ValveのSteam Machineを圧倒する高性能AMDミニPCが登場!ただしその性能、お値段もやっぱりお高め?
2026年07月10日 | #ゲーム #ハード・周辺機器 | Digital Trends Gaming
ValveがSteamOS 3.8を一般的なゲーミングPCで正式にサポートしたことで、新たなタイプのSteam Machineが登場しています。ユーザーはValveのハードウェアを購入することなく、自分だけのSteam Machineを構築できるようになりました。YouTuberのETA Prime氏による最新のベンチマークでは、高性能なAMD搭載ミニPCが、Valveがこれから発売するSteam Machineを大きく上回る性能を発揮することが示されています。ただし、この性能向上にはかなりのコストがかかるようです。

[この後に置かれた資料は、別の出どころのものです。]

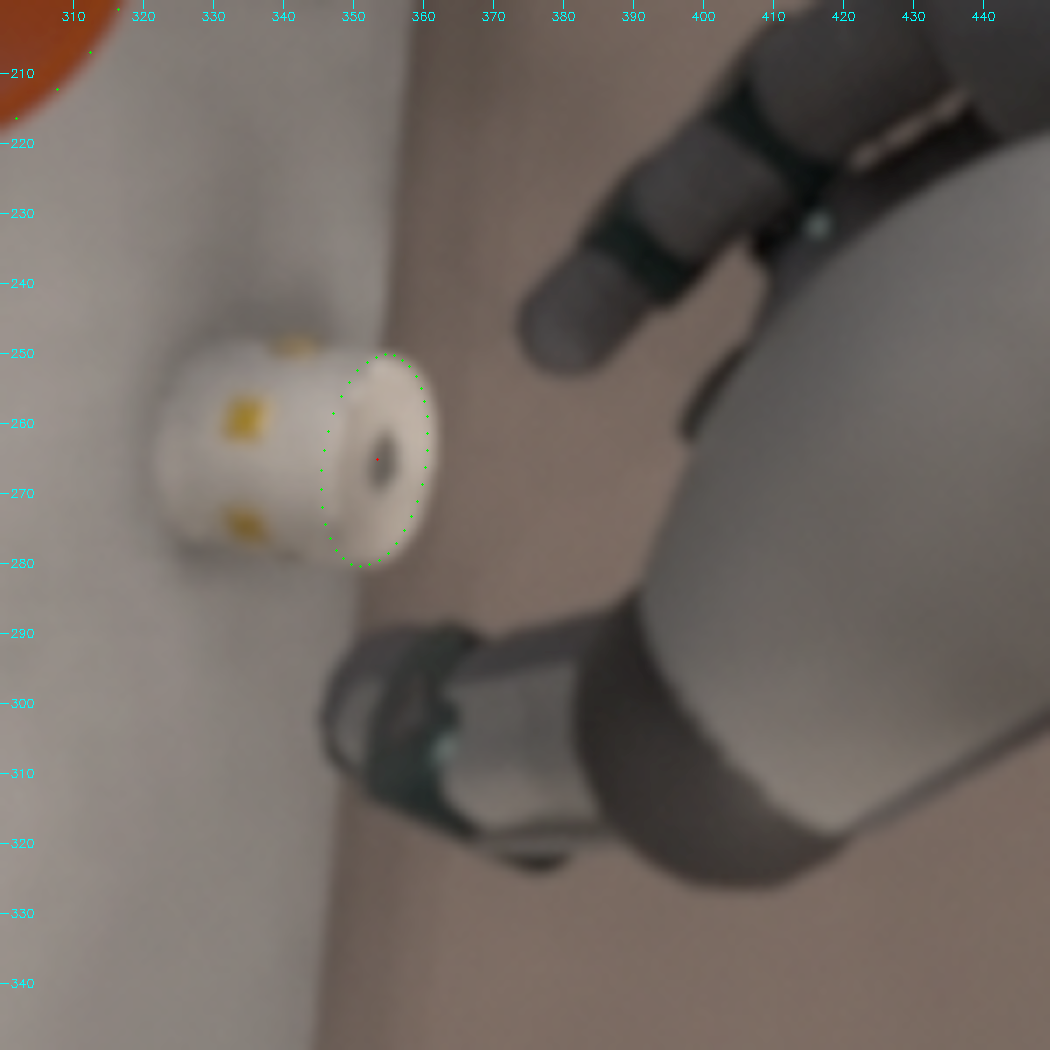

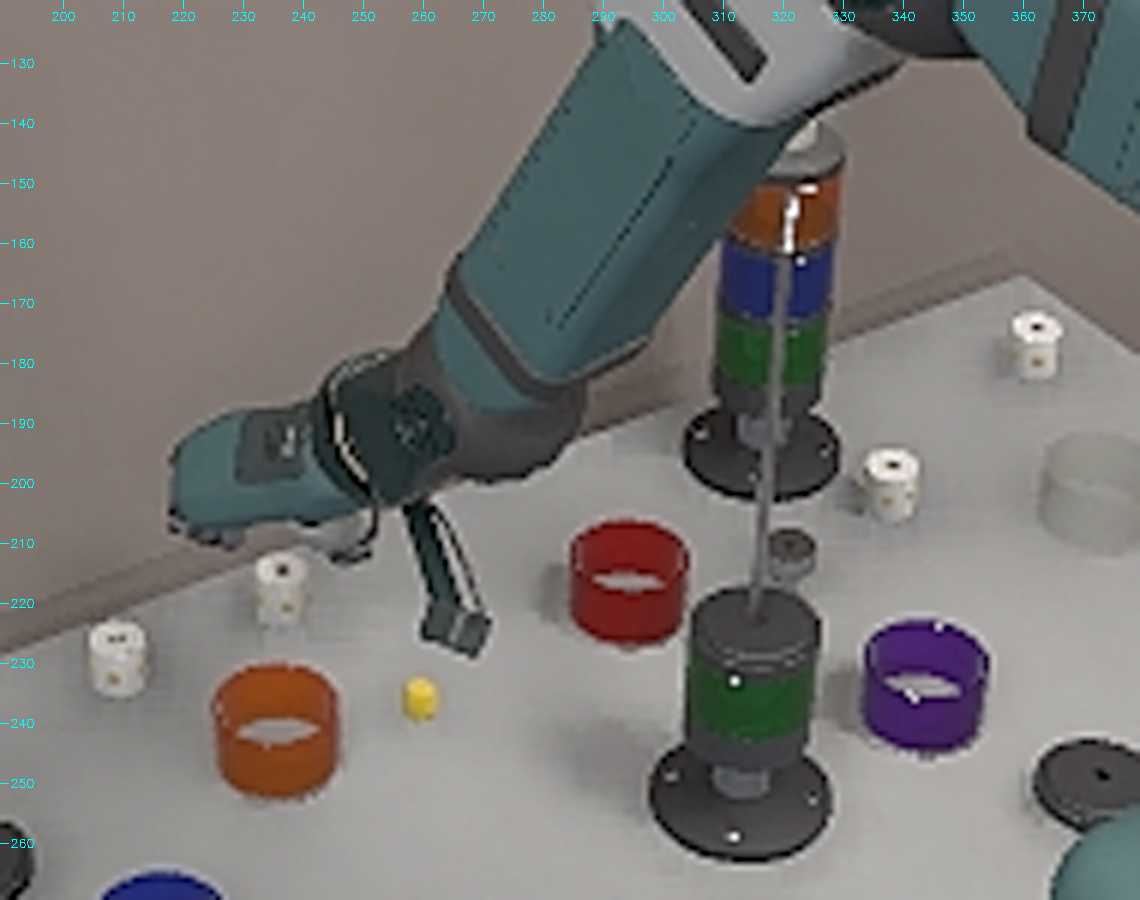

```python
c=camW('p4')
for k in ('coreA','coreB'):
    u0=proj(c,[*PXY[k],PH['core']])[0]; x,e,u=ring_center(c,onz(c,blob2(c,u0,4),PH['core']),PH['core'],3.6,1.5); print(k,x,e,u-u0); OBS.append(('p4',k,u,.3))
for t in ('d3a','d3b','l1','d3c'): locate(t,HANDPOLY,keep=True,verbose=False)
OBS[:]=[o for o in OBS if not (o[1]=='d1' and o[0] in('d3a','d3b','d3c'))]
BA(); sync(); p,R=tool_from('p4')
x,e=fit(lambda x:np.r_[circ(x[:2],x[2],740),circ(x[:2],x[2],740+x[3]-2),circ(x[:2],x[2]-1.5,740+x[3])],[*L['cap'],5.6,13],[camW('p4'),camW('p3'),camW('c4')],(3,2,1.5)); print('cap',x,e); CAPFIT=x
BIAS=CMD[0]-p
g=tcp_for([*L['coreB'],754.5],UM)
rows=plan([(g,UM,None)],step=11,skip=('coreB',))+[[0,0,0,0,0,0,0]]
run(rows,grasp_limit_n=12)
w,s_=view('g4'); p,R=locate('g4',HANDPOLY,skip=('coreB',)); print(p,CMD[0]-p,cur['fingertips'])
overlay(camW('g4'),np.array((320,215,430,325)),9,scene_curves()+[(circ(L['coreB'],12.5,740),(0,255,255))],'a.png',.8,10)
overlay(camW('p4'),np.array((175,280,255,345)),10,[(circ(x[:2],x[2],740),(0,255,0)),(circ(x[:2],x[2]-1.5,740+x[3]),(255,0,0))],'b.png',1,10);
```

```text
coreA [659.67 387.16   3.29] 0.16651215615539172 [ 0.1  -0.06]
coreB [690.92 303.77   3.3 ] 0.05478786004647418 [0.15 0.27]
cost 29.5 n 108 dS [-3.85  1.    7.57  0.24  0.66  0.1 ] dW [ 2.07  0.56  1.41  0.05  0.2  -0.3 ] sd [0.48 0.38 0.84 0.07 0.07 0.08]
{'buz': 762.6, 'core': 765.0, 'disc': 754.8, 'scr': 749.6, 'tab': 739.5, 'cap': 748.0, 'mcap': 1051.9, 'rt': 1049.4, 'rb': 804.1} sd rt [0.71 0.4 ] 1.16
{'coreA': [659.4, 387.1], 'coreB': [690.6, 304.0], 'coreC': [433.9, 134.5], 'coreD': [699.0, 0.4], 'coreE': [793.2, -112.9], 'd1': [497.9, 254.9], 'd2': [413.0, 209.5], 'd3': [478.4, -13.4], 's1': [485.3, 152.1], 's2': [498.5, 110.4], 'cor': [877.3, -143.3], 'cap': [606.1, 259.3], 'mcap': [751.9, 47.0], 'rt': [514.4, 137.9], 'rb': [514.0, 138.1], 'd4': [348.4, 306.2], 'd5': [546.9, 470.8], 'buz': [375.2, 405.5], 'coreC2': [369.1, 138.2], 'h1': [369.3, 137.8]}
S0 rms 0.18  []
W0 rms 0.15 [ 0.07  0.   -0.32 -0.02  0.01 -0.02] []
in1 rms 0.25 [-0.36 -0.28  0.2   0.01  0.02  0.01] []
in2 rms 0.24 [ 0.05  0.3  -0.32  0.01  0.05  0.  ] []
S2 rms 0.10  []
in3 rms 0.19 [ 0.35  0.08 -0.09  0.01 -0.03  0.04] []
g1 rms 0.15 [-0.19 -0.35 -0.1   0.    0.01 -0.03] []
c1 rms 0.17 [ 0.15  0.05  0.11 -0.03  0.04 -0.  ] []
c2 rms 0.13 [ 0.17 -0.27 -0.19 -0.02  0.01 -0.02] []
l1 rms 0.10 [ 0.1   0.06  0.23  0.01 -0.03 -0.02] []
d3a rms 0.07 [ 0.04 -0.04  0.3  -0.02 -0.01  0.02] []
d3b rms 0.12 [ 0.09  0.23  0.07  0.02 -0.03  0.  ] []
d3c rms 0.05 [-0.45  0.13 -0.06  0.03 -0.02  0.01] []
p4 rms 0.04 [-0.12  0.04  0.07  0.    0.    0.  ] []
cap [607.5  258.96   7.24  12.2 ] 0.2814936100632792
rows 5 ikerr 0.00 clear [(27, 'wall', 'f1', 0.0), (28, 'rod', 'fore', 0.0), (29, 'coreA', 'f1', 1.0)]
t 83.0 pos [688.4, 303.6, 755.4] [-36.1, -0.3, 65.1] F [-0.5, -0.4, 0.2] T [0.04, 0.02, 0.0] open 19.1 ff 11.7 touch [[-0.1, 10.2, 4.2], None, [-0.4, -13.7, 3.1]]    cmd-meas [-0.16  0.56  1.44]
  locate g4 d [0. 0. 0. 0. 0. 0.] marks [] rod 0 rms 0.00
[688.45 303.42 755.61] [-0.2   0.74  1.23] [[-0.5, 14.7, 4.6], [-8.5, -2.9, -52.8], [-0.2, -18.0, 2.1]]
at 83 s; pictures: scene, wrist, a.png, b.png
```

AMDミニPCがSteam Machineを性能で圧倒
ETA Prime氏は、AMDのRyzen AI Max+ 395プロセッサーを搭載したミニPCにSteamOS 3.8.14をインストールし、その性能を検証しました。Ryzen AI Max+ 395は、16個のZen 5 CPUコア、32スレッド、そして40個のRDNA 3.5演算ユニットを持つ統合型Radeon 8060S GPUを搭載しており、ValveのSteam Machineに搭載される6コアZen 4 CPUと28個のRDNA 3 GPUを搭載したカスタムAMDプロセッサーよりも大幅に強力です。グラフィック性能を最大化するため、ETA Prime氏はシステムの共有メモリ96GBをVRAMとして割り当て、残りの31GBをシステムメモリとして使用しました。
実際のゲームタイトルで見る驚異的なフレームレート
テストはアップスケーリングなしのネイティブレンダリングで行われました。『Shadow of the Tomb Raider』では、Ryzen搭載システムが1080pで平均138 FPSを記録し、Steam Machineの118 FPSを上回りました。1440pでは103 FPS(Steam Machineは86 FPS)、4Kでは62 FPS(Steam Machineより41%向上)を達成しています。『サイバーパンク2077』でも同様の傾向が見られ、ミニPCは1080pで平均84 FPS、1440pで52 FPS、4Kで27 FPSを記録し、Steam Machineの74 FPS、45 FPS、18 FPSをそれぞれ上回りました。『Horizon Zero Dawn Remastered』でも、AMDシステムは1080pで72 FPS、1440pで56 FPS、4Kで32 FPSを安定して記録し、Valveのハードウェアをリードしています。
高性能の代償としての価格差
今回のデモンストレーションで使用された構成は、Steam Machineの初期価格と比較して、およそ数倍の費用がかかるようです。15%から50%のフレームレート向上に対して、大幅に多くの費用を支払うことは、ほとんどのユーザーにとって正当化が難しいかもしれません。
より現実的な選択肢も存在
より現実的な選択肢として、Ryzen AI Max+ 395を搭載したGMKtec EVO-X2 AI Mini PCのようなシステムは、より手頃な価格で入手可能です。このモデルは64GBのLPDDR5Xメモリを搭載しているため、ETA Prime氏のテストで使用された96GBのVRAMを割り当てることはできませんが、この制限がゲームに大きな影響を与える可能性は低いでしょう。現在最も強力なコンシューマーグラフィックスカードでさえ、32GB以上のVRAMを必要とすることは稀です。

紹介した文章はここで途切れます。